第13話「再会 ―埼玉編―」
茨城での出会いを経て、谷中と空本は埼玉県へとやって来た。
「今日は師範の情報、見つかるといいな。」
谷中が地図を広げながら歩く。
「焦るなって。」
空本が笑う。
「旅はまだ始まったばかりだ。」
「そうだな。」
二人は駅前を歩き始める。
商店街。
公園。
神社。
人が集まりそうな場所を巡るが、有力な情報は何一つ得られなかった。
「やっぱり簡単には見つからないか……。」
谷中が苦笑した、その時だった。
「……谷中?」
聞き覚えのある声がした。
振り返る。
そこに立っていたのは、一人の青年だった。
短く整えられた髪。
鋭い目つき。
しかし、その表情にはどこか懐かしさもあった。
谷中は目を見開く。
「……浜下?」
青年は小さく笑った。
「久しぶりだな。」
「やっぱり谷中だったか。」
思いがけない再会だった。
「何年ぶりだ?」
「高校卒業以来だから……かなり経つな。」
二人は自然と笑い合う。
「知り合いか?」
空本が尋ねる。
「ああ。」
谷中はうなずく。
「高校の同級生なんだ。」
「へぇ。」
浜下は空本へ軽く頭を下げた。
「浜下海星です。」
「谷中には学生時代、何度も世話になった。」
「そんな大げさだよ。」
谷中は照れ笑いを浮かべる。
「お前こそ、スポーツも勉強もできて人気者だったじゃないか。」
浜下は少しだけ目を伏せた。
「……そう見えてただけだ。」
その言葉に、谷中は少し違和感を覚えた。
三人は近くの喫茶店へ入る。
昔話に花が咲いた。
文化祭。
体育祭。
修学旅行。
笑いながら思い出を語り合う。
「そういえば。」
浜下がコーヒーを口に運びながら尋ねた。
「今は何してる?」
谷中は笑う。
「日本中を旅してる。」
「逆ナンされるために。」
店内が静まり返る。
数秒後。
浜下は吹き出した。
「ははは!」
「相変わらずだなお前!」
空本も笑う。
「最初は俺も驚きました。
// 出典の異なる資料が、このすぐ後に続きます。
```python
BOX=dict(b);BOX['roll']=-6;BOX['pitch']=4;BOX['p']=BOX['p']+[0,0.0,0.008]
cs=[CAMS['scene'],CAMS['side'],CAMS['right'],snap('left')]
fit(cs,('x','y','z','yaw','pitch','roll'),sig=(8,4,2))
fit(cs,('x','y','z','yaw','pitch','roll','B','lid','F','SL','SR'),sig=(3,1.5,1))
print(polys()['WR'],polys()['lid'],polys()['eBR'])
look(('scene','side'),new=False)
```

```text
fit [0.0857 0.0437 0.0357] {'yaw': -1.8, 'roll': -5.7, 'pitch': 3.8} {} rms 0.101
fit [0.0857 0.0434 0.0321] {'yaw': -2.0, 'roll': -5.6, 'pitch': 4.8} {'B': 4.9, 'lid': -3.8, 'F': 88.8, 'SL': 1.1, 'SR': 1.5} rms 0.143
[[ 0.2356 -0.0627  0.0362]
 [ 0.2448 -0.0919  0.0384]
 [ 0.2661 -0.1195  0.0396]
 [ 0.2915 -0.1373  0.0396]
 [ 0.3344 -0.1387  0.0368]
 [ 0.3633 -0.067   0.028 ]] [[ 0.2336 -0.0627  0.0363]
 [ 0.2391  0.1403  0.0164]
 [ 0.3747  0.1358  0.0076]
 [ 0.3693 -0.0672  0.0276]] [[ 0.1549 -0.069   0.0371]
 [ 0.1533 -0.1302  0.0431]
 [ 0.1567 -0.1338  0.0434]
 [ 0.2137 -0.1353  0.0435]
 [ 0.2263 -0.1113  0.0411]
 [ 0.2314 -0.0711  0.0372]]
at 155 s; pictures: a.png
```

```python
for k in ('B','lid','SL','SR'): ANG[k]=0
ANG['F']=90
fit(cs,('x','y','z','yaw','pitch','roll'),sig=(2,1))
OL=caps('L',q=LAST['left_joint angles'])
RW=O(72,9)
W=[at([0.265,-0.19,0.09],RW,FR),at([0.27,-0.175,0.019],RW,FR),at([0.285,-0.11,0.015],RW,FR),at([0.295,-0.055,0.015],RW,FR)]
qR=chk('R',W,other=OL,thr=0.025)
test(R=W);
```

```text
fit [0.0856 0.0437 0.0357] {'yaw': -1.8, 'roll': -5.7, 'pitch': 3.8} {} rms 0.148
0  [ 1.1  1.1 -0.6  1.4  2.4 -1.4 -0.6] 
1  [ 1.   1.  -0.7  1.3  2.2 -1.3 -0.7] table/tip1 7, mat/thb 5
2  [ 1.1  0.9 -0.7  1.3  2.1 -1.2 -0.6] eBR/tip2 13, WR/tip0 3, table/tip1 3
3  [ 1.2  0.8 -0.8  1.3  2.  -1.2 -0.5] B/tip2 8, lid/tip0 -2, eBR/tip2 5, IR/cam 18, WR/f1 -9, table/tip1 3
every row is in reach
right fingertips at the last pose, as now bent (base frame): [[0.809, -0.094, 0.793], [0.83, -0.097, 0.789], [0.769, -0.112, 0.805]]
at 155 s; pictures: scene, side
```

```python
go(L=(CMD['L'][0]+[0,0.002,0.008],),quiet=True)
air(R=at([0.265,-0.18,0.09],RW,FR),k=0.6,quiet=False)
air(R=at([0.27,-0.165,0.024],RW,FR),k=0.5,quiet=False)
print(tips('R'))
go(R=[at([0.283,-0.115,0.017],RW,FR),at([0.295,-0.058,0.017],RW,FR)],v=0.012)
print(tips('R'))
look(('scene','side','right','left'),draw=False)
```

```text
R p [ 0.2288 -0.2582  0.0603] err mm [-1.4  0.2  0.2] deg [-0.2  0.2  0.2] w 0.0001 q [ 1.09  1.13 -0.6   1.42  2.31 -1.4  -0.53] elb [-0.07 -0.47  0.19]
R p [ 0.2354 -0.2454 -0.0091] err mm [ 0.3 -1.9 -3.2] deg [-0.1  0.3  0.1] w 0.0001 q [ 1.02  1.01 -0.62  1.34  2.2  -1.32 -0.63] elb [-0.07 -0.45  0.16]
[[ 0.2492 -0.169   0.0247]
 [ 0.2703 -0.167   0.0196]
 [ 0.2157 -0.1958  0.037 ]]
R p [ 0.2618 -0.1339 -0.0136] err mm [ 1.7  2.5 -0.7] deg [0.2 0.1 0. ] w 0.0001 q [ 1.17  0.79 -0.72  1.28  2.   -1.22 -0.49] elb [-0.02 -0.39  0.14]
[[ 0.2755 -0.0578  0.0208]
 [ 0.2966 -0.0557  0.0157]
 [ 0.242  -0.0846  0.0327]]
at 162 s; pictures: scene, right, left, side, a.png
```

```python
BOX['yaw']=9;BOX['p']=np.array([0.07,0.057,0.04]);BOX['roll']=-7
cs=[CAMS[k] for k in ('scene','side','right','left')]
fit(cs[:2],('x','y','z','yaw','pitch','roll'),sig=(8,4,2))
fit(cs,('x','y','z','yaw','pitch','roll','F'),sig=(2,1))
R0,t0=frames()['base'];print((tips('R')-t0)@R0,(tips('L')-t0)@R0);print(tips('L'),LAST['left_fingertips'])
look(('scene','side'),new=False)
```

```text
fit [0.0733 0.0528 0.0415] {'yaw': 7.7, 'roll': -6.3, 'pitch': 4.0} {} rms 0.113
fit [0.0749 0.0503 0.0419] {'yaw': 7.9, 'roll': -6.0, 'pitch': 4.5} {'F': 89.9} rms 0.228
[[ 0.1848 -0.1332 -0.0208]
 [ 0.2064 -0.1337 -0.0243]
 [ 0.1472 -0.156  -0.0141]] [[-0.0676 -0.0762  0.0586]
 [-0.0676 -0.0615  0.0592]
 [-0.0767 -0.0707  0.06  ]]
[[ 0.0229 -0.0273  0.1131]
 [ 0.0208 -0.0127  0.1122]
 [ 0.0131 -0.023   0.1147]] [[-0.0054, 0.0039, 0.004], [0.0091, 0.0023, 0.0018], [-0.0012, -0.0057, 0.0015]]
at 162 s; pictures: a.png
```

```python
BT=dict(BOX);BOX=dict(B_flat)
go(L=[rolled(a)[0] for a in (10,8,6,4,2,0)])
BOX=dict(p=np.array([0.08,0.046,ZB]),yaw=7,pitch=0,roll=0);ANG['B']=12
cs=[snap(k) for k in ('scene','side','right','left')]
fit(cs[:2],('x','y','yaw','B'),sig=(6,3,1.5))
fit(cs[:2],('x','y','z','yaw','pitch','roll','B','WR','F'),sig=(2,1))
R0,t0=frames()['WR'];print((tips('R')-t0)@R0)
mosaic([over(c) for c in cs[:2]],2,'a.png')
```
」
「でも今は、その旅でいろんな人を助けてる。」
浜下は興味深そうに谷中を見た。
「旅か。」
「いいな。」
谷中は京都や大阪で起きた出来事を簡単に話した。
黒獅子。
逆ナン師範。
人との出会い。
浜下は黙って聞いていた。
やがて静かに口を開く。
「谷中。」
「お前、変わったな。」
「え?」
「昔のお前なら。」
「そんな面倒ごと、絶対に避けてた。」
谷中は少し考え、笑った。
「そうかも。」
「でも。」
「旅に出て分かったんだ。」
「困ってる人を放っておけない自分もいるって。」
浜下は小さく笑った。
「そのままでいろよ。」
「え?」
「お前は、そのまま進め。」
「きっと、それがお前の道だ。」
その言葉は、世良が宮城で言った言葉とどこか重なって聞こえた。
気づけば夕方。
別れの時間になっていた。
「今日は会えてよかった。」
谷中が手を差し出す。
浜下もその手を握る。
「俺もだ。」
「またどこかで。」
「おう!」
浜下は背を向け、駅の人混みへ歩いていく。
夕日に照らされるその背中を、谷中は静かに見送った。
「いい奴だったな。」
空本が言う。
「ああ。」
谷中は笑顔でうなずく。
「昔から変わらないよ。」
しかし。
人混みの向こうへ消えた浜下は、一度だけ立ち止まった。
ポケットから古びた写真を取り出す。
そこには学生時代の谷中と浜下が並んで笑っていた。
「……谷中。」
小さくつぶやく。
「今度会う時も。」
「お前は、その笑顔でいてくれ。」
浜下は写真をしまい、静かに歩き出す。
この時の谷中は、まだ知らなかった。
この再会が、いつか自分の運命を大きく変えることになることを――。